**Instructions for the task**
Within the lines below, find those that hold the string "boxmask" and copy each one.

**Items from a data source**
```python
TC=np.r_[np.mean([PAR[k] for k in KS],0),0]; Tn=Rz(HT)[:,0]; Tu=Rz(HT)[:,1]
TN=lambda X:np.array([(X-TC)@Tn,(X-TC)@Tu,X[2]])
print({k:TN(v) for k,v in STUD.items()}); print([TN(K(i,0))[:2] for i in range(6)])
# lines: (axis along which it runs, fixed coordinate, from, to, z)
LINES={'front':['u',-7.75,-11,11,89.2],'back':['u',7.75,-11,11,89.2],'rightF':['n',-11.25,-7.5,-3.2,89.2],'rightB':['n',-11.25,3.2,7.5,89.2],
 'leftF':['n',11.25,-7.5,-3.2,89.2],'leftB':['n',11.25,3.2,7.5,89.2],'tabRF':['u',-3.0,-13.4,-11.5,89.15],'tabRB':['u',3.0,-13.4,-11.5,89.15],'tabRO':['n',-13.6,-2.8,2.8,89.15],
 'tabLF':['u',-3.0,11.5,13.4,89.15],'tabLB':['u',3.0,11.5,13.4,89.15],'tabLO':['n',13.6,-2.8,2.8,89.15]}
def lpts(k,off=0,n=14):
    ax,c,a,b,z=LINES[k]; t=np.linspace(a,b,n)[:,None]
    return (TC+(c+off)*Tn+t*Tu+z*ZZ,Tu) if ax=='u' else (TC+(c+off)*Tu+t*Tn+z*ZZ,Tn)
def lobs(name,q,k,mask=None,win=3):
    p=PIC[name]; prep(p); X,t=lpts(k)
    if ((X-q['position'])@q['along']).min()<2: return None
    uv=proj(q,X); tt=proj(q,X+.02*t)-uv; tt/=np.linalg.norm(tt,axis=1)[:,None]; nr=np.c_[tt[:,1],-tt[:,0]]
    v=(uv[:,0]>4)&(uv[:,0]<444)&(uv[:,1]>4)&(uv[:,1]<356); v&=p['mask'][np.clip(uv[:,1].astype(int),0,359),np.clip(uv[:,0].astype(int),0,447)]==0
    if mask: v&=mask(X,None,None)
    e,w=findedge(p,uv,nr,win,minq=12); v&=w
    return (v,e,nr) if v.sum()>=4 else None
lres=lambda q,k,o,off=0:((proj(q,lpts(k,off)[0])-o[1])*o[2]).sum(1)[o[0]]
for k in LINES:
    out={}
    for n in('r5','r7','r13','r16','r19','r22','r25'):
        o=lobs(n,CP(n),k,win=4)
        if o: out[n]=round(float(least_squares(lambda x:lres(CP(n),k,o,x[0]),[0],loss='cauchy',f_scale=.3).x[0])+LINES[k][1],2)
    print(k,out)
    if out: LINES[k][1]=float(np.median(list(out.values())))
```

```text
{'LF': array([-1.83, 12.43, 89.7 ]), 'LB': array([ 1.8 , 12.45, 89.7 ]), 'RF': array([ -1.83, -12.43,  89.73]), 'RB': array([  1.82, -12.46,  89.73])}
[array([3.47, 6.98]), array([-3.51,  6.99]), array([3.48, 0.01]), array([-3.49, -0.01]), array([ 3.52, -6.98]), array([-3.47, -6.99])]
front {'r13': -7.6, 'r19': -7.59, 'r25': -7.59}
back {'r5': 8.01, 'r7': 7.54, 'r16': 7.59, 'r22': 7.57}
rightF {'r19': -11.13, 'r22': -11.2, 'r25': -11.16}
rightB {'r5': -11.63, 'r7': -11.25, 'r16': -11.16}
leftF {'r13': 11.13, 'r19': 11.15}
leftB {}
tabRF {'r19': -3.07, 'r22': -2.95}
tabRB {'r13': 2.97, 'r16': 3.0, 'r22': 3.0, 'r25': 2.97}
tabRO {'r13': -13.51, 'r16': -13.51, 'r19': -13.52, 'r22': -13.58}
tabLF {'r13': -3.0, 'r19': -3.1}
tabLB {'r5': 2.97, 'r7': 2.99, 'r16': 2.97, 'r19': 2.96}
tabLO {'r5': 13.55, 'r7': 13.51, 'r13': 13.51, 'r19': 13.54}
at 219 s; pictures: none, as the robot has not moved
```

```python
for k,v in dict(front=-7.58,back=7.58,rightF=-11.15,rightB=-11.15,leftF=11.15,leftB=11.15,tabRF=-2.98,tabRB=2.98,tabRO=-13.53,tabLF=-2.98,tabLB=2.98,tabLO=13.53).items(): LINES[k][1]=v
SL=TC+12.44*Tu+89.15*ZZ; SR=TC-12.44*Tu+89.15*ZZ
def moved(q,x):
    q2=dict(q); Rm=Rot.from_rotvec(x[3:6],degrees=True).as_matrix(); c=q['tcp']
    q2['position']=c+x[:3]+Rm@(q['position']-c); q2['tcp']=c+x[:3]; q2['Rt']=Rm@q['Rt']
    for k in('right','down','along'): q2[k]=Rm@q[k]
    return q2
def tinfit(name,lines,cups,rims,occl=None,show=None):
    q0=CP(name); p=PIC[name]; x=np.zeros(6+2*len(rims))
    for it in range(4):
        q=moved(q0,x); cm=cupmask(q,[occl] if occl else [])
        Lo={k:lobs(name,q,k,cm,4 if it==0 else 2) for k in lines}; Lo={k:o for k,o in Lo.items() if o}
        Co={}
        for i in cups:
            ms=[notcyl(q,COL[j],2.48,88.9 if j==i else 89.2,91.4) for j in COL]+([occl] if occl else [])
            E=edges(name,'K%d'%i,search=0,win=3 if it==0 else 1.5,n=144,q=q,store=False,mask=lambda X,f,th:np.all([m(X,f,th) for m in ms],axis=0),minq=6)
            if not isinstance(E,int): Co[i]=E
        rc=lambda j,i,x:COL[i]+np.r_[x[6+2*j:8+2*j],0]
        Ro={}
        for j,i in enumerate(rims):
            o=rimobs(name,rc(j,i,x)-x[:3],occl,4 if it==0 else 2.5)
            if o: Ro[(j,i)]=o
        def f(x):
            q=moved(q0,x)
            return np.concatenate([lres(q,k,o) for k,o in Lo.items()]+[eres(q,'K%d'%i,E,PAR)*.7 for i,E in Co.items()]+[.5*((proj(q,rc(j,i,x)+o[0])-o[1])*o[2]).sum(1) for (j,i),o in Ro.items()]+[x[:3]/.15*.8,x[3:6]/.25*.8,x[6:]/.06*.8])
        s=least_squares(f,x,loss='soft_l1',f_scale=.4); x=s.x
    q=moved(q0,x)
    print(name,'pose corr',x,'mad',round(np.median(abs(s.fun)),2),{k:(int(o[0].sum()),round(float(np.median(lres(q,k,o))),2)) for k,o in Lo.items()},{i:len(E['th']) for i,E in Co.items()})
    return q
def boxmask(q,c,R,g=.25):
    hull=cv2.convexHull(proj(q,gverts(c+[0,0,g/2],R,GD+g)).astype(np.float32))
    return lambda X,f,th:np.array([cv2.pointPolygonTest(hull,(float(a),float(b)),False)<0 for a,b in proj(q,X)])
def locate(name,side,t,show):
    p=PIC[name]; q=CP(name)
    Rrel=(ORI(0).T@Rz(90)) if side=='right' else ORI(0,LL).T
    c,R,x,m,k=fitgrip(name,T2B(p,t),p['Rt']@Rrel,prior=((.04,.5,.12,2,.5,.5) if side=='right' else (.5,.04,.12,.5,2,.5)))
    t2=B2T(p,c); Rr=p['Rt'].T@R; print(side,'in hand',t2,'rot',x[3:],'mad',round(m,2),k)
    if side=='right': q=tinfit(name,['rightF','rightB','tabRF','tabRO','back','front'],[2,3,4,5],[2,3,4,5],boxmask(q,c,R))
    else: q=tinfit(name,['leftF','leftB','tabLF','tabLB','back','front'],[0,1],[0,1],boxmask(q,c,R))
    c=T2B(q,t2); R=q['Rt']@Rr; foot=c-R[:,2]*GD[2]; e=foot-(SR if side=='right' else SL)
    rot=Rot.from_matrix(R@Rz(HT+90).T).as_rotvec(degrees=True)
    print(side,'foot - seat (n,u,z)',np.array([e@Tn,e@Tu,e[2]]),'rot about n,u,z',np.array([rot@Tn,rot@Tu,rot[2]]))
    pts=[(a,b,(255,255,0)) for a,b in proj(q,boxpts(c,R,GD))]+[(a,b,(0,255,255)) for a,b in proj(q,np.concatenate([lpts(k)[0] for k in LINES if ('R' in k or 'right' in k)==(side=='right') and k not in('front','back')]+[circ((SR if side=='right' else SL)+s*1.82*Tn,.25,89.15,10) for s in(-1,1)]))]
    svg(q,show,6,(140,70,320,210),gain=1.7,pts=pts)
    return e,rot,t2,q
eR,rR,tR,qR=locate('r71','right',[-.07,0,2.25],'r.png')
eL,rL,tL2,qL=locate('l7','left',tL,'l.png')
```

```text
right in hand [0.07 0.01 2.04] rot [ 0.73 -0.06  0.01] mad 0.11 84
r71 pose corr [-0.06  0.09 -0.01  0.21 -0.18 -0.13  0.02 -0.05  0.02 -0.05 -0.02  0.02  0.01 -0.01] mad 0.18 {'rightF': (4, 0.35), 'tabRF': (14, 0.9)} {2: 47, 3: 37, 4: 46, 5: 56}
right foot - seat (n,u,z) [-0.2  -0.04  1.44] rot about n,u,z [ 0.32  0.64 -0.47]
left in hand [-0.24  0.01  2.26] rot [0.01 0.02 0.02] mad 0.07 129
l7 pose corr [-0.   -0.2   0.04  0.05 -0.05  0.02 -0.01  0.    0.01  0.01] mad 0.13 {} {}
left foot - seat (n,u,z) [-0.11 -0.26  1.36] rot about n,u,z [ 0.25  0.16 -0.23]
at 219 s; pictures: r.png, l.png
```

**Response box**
def boxmask(q,c,R,g=.25):
    if side=='right': q=tinfit(name,['rightF','rightB','tabRF','tabRO','back','front'],[2,3,4,5],[2,3,4,5],boxmask(q,c,R))
    else: q=tinfit(name,['leftF','leftB','tabLF','tabLB','back','front'],[0,1],[0,1],boxmask(q,c,R))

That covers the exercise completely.